We have previously described the equity of access to hip and knee TJR surgery in the public health system from 2006–2013 using the MoH’s National Minimum Dataset (NMDS), and projected total knee replacement surgery rates (Māori, non-Māori) to 2038 using the NZ Joint Registry (NZJR). While we found no inequity of access for Māori, non-urban, and more deprived subpopulations in the public health system, this does not provide the complete picture required for accurate modelling and equity analyses, as it fails to capture TJR provided by ACC and the private sector. We will overcome that limitation by leveraging two world-leading Aotearoa data resources: the NZJR and the IDI. We aim to link NZJR data with the IDI, and replicate the methods described in our earlier research110. Linking the important NZJR data resource would be a significant contribution to research capability in Aotearoa using the IDI. We have engaged with the Board of the NZJR and StatsNZ (Sept. 2021); should linking not be possible we will again use the MoH NMDS data and NZJR data directly, which is possible but with limitations of weaker ethnicity data, greater uncertainty in subpopulation identification, and blends ACC with private sector funded TJRs.
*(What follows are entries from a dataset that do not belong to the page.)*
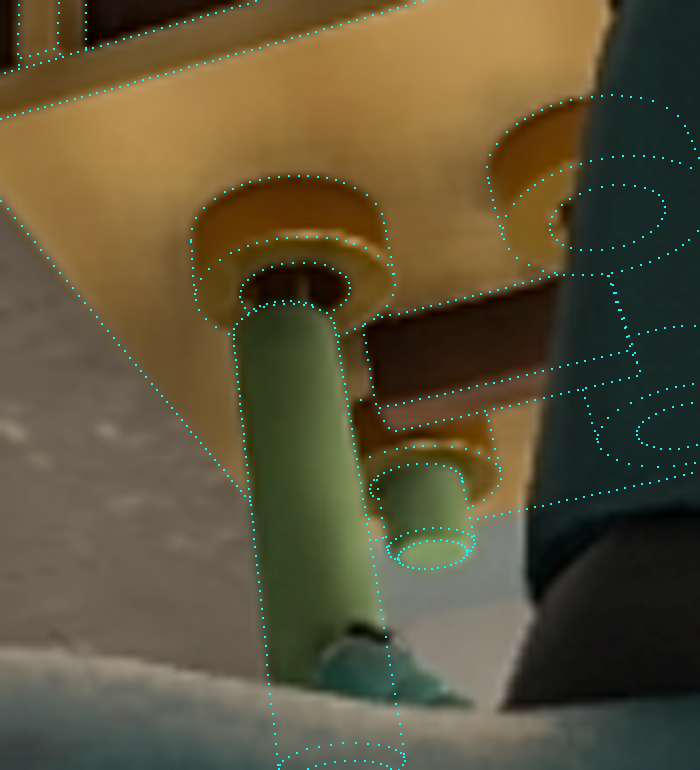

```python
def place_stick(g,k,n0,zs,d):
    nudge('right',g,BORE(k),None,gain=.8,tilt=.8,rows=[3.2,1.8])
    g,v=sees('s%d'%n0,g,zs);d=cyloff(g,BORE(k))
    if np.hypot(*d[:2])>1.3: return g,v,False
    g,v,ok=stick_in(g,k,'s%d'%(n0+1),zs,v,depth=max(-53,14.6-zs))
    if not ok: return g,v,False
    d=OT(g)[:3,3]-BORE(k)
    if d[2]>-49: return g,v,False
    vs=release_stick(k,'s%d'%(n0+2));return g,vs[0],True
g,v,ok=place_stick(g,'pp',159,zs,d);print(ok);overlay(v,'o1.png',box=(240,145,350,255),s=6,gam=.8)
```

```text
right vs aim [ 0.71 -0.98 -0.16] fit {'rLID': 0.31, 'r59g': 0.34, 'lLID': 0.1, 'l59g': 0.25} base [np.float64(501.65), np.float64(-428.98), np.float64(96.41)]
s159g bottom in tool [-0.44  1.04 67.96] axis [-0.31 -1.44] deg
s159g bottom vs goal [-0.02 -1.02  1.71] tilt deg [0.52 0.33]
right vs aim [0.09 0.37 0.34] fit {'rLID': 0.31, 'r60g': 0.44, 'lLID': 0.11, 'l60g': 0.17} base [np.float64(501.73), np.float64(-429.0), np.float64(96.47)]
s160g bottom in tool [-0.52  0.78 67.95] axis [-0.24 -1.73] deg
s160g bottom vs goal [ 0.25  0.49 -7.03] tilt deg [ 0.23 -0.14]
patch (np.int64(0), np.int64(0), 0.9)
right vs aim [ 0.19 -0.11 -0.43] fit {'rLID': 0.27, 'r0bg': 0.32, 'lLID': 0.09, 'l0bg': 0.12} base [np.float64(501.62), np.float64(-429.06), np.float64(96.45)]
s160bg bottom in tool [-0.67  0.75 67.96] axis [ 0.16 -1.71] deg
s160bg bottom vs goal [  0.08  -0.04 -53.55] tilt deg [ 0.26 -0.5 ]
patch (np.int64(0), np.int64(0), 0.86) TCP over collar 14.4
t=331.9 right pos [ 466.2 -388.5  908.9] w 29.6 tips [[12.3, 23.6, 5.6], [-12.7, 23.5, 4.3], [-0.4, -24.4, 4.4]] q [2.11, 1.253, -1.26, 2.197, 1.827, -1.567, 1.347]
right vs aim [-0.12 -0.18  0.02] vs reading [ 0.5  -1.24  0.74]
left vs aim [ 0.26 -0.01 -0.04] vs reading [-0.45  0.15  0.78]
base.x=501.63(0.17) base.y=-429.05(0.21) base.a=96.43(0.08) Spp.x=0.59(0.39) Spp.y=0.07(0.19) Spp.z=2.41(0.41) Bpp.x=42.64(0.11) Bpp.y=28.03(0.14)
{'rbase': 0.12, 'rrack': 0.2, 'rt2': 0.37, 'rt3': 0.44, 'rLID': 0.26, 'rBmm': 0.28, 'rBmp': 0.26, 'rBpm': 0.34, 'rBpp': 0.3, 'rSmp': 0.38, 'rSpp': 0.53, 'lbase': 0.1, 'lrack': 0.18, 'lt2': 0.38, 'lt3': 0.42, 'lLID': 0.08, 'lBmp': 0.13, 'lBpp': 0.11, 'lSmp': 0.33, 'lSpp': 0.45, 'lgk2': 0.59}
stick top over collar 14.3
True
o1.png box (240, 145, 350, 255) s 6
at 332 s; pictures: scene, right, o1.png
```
This project will be led by Orthopaedic Surgeons Dr John Mutu-Grigg (Ngati Kahu, Te Rarawa) and Dr Simon Young (NZ Joint Registry Board member) as NZJR liaison.

Research team

Abbott (project leadership), Pryymachenko (data analysis expertise, esp. IDI); Wilson (advice on statistical analysis, IDI expertise, and simulation model inputs); Joint replacement surgeries: Mutu-Grigg, Choong, Gwynne-Jones, Young, Dowsey; Kairangahau Māori rōpū, equity analyses interpretation: Mutu-Grigg, Kidd, Bell.